As I've mentioned to some, my darling kitty died suddenly Thursday morning. She'd been fighting intestinal lymphoma for nearly a year, and recently, she had lost several pounds. Her vomiting had subsided, and I had fooled myself into thinking that her condition was getting a little better. Still, I had a dread that she might go while I was on this two-week holiday. This is one of those times when I hate my intuition being right. I had wanted to be with her at the end, and I had even told her that I would be, and all she had to do was tell me when she was ready.
I'm feeling both guilty and hurt that I wasn't there with her and didn't get to say goodbye like I wanted to, which makes me feel even more selfish. My mom says sometimes animals don't want their owners to see them die, and so they wait for their owners to be away, or they take themselves off somewhere to be found later. This year, I've tried to pay more attention to others' point of view, and I guess that even includes a cat's side of things.
The vet called me at 12:30 am Australia time to tell me that Louise had stopped eating, and he asked permission to do some blood work. He also offered to give her an acupuncture treatment. I said yes to both and hoped for the best. He called an hour later, and I could tell by the shakiness in his voice that something was wrong. He said her blood work was horrible, her white blood cell count was all off, and they tried to give her an IV catheter when she suddenly went into cardiac arrest. One doesn't seem to be related to the other. They tried CPR but couldn't revive her. He kept saying, "I'm so sorry for you" and "Everyone here is really upset." I couldn't think of much to say at all except, "what do I do now?"

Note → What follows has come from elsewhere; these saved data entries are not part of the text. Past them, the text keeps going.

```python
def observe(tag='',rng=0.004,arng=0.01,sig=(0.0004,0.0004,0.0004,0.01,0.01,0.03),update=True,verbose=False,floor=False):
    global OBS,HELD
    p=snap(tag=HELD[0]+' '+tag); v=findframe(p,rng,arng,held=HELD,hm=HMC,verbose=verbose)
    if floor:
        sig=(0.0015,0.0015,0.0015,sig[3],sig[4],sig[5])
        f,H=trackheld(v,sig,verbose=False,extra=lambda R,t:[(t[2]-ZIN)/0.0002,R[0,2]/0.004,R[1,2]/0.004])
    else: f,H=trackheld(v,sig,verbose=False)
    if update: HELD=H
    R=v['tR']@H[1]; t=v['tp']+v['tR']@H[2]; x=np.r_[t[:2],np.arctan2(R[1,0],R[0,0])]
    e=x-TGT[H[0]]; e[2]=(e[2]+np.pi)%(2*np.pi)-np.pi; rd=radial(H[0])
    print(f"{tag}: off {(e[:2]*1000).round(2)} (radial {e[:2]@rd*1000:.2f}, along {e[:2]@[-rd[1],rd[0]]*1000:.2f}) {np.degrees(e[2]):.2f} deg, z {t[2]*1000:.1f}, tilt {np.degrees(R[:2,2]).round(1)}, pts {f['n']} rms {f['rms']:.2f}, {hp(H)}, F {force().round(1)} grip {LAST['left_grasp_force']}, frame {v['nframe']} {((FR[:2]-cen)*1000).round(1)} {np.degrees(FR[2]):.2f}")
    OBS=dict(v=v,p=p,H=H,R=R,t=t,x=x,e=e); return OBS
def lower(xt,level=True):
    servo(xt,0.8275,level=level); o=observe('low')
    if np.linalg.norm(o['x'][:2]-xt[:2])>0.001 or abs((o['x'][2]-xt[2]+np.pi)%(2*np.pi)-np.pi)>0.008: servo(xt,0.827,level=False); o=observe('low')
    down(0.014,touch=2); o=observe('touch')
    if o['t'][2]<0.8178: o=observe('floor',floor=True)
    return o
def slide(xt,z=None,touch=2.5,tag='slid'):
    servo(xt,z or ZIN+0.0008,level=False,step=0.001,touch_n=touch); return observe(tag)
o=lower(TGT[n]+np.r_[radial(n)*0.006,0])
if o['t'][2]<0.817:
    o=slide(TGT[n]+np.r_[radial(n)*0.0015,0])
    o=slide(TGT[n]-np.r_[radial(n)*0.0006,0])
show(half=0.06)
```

I'm grateful for everything the vets and the techs at Columbia Animal Hospital did for Louise this one last time and over the course of her life. They got us through a heart murmur and a thyroid condition, not to mention stubborn ear infections and coughs and teeth cleanings. I'm also grateful that they would think to call me directly, and very long distance, to tell me she was gone. I'm picking up her ashes and her blanket and food bowls when I get back to the States. I'm dreading that too - they're going to see me blubber like an idiot.
I'm also grateful to Cat Rescue of Maryland from whom I adopted Louise, and especially Lil Decker, who was Louise's foster mom. I will definitely be adopting from them again, though not right away.
I will remember these things about Louise:
- she would wake me up at 7 in the morning, almost on the dot, by tickling my face with her whiskers, and if that didn't work, pawing at my blankets
- she had her own tumbler of water on the bedside table to keep her from drinking out of my water glass
- she liked to peek into the lower kitchen cupboards to see if everything was still there, though she rarely went inside all the way
- she didn't care for being picked up and held, but she did like to snooze on my lap, especially when I was at the computer; she'd often stretch out a paw to hit the space bar, and hold it down
- she always greeted me at the door when I came home from wherever
- she liked to talk to the birds in the tree outside my window
- she made friends with my dog, and together they'd guard the bathroom door while I was taking a shower
- she'd yell at me whenever she had to go into the carrier, as she preferred being at home to anywhere else
- she very determinedly caught a mouse once and was quite proud of herself for the effort, going so far as to bring her catch to me once she had nabbed it
- she had several favorite hangout spots in the house - the most recent being the bathroom sink
- she liked to share my tuna salad and roast chicken
- she charmed non-cat people into liking her
- she had the prettiest green eyes and the most curious black spots
- much as I love my dog, she made me a cat person
I loved her very much, and I'm grateful she let me be her mom for awhile.
Goodbye, Louise. I'll see you at Rainbow Bridge someday.